I was raised without religion. My father (a Pentecostal turned atheist), though he has done his best without God, there were massive deficiencies in my upbringing. I remember going to sleep feeling as if there was no point to anything. Then life happened in a really harsh way, and something in me woke up. I’m definitely a convert who had their soul lit ablaze by the Word. With different people I met in my journeys whom I truly feel were placed there for the implicit purpose of my conversion, different tests of faith and hope, practices of true love and devotion, trials and tribulations, I was led down the narrow path with a good bit of handholding. That’s what’s called Grace.

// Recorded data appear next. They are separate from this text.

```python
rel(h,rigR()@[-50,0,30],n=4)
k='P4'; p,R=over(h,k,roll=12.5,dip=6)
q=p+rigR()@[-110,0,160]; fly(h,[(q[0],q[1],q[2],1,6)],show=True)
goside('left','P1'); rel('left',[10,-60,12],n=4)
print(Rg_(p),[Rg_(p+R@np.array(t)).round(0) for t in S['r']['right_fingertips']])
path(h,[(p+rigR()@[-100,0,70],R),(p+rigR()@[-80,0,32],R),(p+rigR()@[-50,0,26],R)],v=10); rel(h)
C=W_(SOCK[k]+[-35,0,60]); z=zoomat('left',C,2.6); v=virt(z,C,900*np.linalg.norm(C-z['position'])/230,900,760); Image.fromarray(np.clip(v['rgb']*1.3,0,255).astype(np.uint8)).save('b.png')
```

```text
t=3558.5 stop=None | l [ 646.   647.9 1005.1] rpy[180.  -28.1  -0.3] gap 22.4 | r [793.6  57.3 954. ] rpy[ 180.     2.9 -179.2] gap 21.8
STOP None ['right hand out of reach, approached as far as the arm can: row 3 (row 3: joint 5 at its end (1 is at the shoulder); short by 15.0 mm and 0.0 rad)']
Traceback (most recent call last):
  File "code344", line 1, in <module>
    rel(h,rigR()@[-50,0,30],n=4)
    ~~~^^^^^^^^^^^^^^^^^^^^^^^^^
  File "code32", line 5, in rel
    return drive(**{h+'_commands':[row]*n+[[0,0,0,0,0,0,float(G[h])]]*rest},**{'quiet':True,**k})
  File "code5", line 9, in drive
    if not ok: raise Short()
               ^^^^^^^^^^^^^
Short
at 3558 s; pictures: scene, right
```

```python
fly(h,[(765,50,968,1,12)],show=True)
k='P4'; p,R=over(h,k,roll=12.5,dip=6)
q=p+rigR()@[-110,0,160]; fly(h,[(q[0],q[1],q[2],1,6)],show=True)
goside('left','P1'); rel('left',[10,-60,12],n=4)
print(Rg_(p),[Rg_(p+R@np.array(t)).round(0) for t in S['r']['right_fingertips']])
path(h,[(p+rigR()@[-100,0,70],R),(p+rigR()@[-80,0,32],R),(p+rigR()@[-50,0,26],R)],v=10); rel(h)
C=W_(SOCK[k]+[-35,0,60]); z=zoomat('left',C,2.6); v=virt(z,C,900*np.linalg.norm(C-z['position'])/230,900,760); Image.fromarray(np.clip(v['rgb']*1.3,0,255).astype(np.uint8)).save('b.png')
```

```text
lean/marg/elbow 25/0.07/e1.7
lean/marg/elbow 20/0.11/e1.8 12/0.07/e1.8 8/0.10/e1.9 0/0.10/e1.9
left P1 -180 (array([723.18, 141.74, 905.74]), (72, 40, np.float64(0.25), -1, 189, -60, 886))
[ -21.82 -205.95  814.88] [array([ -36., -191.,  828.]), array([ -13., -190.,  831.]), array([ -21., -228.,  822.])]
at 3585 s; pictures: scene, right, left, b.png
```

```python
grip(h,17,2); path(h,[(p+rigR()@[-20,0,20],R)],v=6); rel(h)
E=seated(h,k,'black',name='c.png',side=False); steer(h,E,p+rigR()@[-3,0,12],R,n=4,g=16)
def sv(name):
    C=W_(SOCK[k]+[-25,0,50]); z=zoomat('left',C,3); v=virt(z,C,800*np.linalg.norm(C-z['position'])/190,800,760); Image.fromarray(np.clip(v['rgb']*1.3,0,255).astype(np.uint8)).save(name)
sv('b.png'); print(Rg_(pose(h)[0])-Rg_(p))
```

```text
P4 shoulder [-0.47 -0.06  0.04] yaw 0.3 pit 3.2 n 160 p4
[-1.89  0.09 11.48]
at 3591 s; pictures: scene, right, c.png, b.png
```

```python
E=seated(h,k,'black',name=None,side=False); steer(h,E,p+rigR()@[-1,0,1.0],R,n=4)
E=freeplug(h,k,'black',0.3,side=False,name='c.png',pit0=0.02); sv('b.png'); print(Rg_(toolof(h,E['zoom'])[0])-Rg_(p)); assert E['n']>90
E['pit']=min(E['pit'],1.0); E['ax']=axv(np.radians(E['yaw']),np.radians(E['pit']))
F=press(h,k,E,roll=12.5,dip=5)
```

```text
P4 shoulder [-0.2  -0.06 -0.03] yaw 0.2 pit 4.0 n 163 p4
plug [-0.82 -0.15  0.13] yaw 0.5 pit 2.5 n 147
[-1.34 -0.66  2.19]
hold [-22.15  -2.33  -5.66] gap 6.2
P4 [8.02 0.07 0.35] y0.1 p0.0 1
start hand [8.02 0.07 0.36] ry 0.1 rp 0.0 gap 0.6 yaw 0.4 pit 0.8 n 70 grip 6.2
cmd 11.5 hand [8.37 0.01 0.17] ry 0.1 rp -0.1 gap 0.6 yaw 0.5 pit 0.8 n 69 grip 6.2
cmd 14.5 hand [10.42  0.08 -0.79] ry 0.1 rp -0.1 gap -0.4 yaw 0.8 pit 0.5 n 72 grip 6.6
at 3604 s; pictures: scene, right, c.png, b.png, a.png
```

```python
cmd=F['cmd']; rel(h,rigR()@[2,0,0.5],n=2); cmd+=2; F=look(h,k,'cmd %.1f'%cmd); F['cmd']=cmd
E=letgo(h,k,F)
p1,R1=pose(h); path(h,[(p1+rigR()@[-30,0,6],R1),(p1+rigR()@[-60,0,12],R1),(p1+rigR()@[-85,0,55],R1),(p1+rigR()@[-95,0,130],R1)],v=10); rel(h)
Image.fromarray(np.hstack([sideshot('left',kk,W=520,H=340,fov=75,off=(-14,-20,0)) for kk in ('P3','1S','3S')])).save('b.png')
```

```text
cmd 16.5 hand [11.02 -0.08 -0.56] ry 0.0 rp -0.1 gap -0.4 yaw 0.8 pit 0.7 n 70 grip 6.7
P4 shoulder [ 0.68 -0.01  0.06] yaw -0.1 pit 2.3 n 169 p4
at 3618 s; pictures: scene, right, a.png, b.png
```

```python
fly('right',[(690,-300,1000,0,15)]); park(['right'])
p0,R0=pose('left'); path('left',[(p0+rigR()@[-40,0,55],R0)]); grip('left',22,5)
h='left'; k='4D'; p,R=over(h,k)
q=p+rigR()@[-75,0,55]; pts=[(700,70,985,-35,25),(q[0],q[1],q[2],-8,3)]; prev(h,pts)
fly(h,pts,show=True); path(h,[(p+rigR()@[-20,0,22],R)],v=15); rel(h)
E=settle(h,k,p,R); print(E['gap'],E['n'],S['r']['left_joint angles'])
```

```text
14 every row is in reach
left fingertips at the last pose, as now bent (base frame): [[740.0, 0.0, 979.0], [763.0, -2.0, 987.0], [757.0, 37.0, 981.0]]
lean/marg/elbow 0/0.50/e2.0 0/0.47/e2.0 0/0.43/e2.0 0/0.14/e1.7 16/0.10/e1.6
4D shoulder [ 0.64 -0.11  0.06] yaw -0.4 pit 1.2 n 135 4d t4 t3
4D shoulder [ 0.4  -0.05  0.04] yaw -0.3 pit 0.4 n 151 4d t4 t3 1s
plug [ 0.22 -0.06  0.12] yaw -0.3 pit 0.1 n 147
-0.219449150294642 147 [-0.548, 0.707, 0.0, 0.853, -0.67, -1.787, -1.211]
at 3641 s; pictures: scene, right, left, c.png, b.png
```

But something was always missing. For some reason, the instinct within me was to go to a protestant church of some variety being that everyone I knew whom I spoke about Christianity with was a Southern Baptist or Calvinist of some sort. In retrospect, it was due to my shamefulness and unwillingness to submit to authority. Because of this, my attempts at finding a good church failed. Granted, most protestant churches have no initiation rituals, no obligation to kneel to Christ, no Sacraments, and no sense of genuine shame for their sins. The majority of the actual “worship service” is either rock band music or a pastor giving an hour-long sermon. There’s no worship, nor obligation. Before and after “worship service” it’s a lot of fake smiles and small talk. At their gatherings, they don’t even drink alcohol.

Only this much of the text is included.